Over the past decade or so, cars have become pretty complicated machines, with often complex user interfaces. Mostly, the industry has added touch to the near-ubiquitous infotainment screen—it makes manufacturing simpler and cheaper and UI design more flexible, even if there’s plenty of evidence that touchscreen interfaces increase driver distraction.
But as I’ve been discovering in several new cars recently, there may be a better way to tell our cars what to do—literally telling them what to do, out loud. After years of being, frankly, quite rubbish, voice control in cars has finally gotten really good. At least in some makes, anyway. Imagine it: a car that understands your accent, lets you interrupt its prompts, and actually does what you ask rather than spitting back a “Sorry Dave, I can’t do that.”
You don’t actually have to imagine it if you’ve used a recent BMW with iDrive 8 or a Mercedes-Benz with MBUX—admittedly, a rather small sample population. In these cars, some of which are also pretty decent EVs, you really can dispense with poking the touchscreen for most functions while you’re driving.
You can be general with your commands—if you tell the car “I’m cold,” it will bump up the cabin temperature, for example. Or you can be specific—telling the car to “set the front temperature to 75 degrees” or “turn on the seat heater to level 2” is, to me at least, a lot easier than remembering which segment of a touchscreen I’m supposed to poke.
The voice recognition is even good enough to understand me when I tell it to navigate to a specific address, to the point that I actually use the native navigation systems if I’m driving a modern BMW or Mercedes rather than relying on CarPlay like everyone else. Having passengers in the car doesn’t pose many problems, either—something you can’t say about BMW’s gesture control when the front-seat passenger talks with their hands.
Some of that credit should probably be directed at Cerence, which supplies (among other things) the voice assistant to both BMW and Mercedes (as well as BYD, Renault, VinFast, and others, Cerence told Ars). Because much of the software runs on the car, it has access to functions that cars using Google’s Android Automotive OS don’t. What’s more, Google’s once-heralded voice assistant feels like it has gotten worse at understanding speech over the past 12 months or so, for reasons I have yet to fathom.
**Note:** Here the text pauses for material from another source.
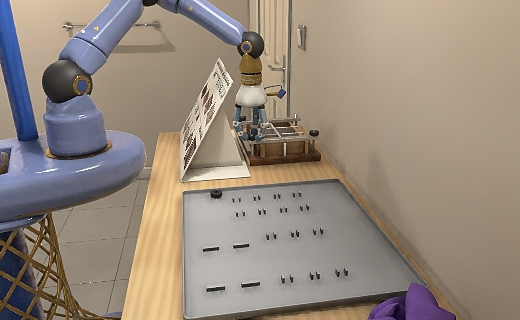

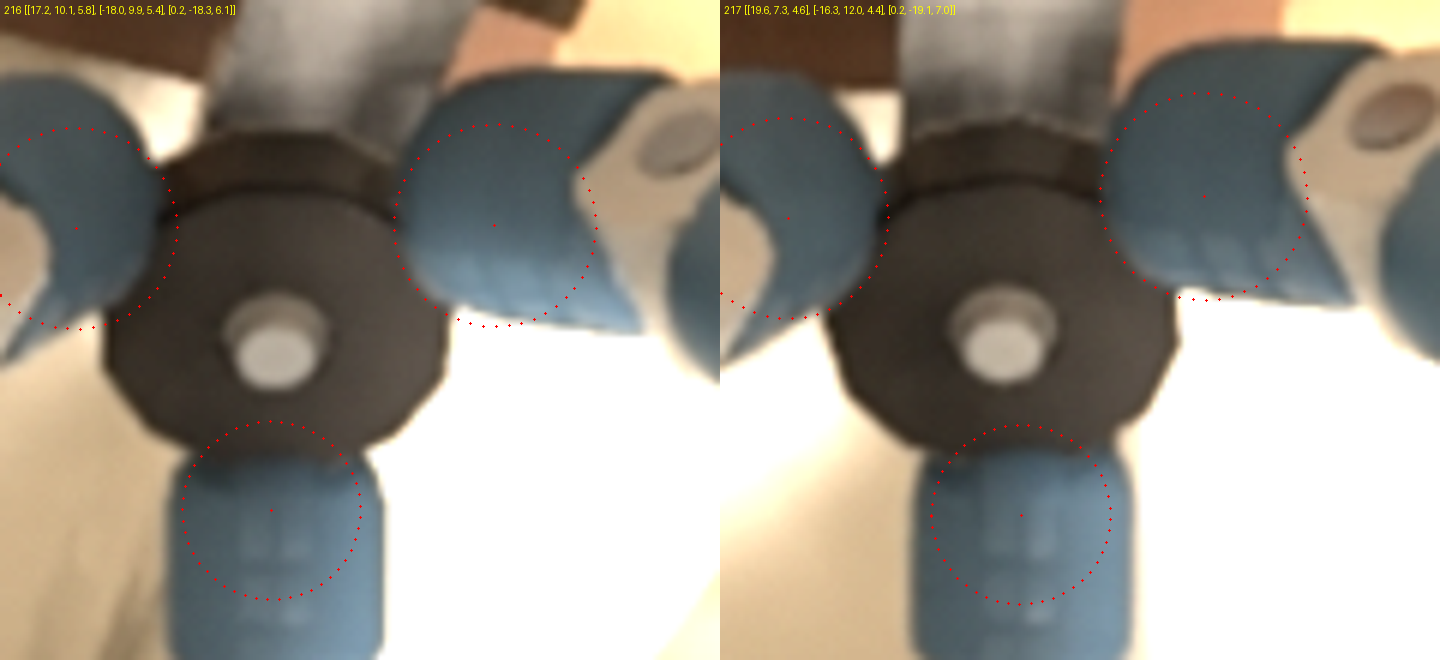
My enthusiasm for talking to cars appears to put me in a minority. Despite a generation of nerds growing up with the adventures of KITT and Michael Knight, it seems like no one else wants to talk to their cars. Some of that is an exposure problem—as mentioned earlier, good voice control systems are not widely distributed yet.
But even among my colleagues who test the same cars for other outlets, I’m mostly greeted with skepticism when I praise good voice interfaces.
A 5,000-lb car is not the same as a smartphone
“I think part of it is just that there’s something inherently social about language. For thousands of years it has developed as an inherently social system. So I think there is something in human beings that is hesitant to talk to something that is not another sentient being,” said Betty Birner, a professor of linguistics and cognitive science at Northern Illinois University.
“We’ll talk to our dogs, but we may not want to talk to our toaster. So I think that’s a little part of it. That we use language to communicate and we have a notion of what communication means, and it means another mind. Right? My mind in communication with yours,” she told me.
“The other thing I mean, the obvious thing, is your car can kill you. Your toaster—I mean it could kill you, but you’ve really got to work at it. With a car there’s a real danger, so you need to really, really trust the artificial intelligence there, and I think people don’t understand how far artificial intelligence and natural language processing have gotten, and they’re not going to trust it with their life. Which, you know, is understandable,” Birner said.